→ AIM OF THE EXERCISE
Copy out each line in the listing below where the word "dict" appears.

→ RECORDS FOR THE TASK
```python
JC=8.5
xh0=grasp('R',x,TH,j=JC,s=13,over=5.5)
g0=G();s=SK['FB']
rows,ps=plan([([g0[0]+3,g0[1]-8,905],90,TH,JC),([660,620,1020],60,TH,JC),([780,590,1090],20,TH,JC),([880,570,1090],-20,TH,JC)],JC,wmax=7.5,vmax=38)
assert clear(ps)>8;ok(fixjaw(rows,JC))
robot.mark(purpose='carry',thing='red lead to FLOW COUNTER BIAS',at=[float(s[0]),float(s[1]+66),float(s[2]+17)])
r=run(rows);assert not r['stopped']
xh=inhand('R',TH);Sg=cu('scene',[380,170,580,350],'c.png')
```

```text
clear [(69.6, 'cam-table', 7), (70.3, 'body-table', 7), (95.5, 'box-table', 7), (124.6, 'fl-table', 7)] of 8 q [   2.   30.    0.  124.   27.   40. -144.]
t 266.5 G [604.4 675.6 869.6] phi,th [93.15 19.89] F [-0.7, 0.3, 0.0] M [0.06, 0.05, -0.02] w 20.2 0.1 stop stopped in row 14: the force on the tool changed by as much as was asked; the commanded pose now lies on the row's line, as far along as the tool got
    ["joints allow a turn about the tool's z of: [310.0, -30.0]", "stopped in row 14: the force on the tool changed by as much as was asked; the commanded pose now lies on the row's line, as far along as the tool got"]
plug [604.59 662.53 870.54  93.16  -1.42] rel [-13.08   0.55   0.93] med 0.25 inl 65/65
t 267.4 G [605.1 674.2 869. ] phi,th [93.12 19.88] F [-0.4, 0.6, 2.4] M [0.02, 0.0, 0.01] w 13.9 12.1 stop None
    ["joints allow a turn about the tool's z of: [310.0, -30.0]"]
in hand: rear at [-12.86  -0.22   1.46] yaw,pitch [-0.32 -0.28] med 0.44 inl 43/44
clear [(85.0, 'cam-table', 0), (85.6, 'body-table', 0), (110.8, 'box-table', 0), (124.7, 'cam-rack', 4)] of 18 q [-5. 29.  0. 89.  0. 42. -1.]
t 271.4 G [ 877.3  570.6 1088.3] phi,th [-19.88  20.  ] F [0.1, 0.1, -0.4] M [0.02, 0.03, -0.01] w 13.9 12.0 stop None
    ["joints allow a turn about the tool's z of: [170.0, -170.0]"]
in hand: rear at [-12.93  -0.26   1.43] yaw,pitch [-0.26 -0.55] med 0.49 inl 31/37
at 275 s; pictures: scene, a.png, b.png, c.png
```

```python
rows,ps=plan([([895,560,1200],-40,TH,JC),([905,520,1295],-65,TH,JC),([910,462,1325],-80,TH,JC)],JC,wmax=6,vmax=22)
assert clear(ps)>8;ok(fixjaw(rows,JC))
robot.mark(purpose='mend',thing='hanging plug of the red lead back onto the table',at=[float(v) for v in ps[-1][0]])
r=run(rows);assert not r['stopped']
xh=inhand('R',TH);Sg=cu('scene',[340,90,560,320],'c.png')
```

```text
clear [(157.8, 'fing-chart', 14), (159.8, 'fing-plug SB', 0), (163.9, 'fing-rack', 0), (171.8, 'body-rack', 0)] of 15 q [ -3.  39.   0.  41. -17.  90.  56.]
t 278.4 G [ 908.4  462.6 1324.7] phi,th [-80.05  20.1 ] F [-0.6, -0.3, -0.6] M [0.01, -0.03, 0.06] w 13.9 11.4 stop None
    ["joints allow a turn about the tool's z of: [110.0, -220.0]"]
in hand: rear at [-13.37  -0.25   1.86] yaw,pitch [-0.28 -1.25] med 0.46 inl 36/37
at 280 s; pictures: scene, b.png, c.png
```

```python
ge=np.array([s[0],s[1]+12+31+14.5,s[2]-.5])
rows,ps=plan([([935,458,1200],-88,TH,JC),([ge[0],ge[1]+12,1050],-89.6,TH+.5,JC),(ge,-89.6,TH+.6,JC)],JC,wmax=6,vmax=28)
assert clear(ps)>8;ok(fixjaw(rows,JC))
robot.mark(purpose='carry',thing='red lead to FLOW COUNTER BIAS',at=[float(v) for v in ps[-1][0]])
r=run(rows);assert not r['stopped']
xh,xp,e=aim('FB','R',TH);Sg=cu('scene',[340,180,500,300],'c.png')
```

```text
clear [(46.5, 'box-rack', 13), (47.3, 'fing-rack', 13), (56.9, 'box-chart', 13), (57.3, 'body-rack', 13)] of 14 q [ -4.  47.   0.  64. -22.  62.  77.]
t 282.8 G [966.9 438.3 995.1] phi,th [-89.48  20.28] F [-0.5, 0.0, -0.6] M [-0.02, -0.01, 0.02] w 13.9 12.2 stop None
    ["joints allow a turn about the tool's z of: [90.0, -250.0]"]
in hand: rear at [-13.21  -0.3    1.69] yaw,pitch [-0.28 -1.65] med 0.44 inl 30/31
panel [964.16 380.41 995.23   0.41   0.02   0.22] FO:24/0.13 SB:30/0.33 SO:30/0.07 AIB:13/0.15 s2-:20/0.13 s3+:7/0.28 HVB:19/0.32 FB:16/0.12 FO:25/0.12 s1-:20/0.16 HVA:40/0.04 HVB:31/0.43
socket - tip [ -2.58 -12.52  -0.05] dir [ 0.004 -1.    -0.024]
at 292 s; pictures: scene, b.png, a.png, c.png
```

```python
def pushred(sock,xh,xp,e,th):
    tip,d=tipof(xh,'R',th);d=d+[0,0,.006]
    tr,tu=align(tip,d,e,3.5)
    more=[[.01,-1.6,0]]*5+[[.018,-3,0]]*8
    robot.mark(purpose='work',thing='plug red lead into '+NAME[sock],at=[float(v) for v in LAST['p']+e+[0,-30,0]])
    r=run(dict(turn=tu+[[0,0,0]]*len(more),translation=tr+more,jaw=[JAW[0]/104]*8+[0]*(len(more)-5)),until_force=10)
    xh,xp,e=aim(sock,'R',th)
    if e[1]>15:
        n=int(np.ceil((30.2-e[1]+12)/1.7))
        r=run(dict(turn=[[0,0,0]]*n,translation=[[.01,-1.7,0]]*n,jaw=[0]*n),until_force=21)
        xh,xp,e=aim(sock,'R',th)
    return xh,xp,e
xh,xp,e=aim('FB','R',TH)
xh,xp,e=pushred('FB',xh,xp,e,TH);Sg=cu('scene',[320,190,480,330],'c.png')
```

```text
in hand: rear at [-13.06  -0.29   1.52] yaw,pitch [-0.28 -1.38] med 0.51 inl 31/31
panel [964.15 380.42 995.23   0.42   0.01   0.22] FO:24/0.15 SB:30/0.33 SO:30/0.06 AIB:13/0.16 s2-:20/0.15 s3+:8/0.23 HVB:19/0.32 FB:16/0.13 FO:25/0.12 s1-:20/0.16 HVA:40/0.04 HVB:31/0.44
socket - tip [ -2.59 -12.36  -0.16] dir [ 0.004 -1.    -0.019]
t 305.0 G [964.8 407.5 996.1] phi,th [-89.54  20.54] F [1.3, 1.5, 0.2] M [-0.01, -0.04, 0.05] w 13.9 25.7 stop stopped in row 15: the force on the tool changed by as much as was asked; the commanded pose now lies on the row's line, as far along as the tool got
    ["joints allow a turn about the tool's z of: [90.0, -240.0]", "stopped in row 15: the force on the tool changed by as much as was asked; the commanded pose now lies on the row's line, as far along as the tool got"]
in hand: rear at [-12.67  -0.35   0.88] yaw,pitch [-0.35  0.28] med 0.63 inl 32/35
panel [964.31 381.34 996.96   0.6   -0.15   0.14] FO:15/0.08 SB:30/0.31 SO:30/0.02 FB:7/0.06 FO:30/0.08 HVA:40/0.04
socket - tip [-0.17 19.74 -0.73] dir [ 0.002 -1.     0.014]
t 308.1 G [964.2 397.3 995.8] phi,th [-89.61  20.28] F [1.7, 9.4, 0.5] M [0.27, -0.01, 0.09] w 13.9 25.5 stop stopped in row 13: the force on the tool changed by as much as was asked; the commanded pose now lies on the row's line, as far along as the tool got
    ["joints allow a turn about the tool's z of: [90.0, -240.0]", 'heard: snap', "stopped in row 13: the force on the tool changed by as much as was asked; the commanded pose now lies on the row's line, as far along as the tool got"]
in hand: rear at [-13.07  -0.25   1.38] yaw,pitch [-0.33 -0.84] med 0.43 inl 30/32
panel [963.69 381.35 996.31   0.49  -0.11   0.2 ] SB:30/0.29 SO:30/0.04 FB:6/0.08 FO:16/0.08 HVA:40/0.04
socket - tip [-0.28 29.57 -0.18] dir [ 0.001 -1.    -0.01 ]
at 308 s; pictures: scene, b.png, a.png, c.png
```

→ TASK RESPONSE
    r=run(dict(turn=tu+[[0,0,0]]*len(more),translation=tr+more,jaw=[JAW[0]/104]*8+[0]*(len(more)-5)),until_force=10)
        r=run(dict(turn=[[0,0,0]]*n,translation=[[.01,-1.7,0]]*n,jaw=[0]*n),until_force=21)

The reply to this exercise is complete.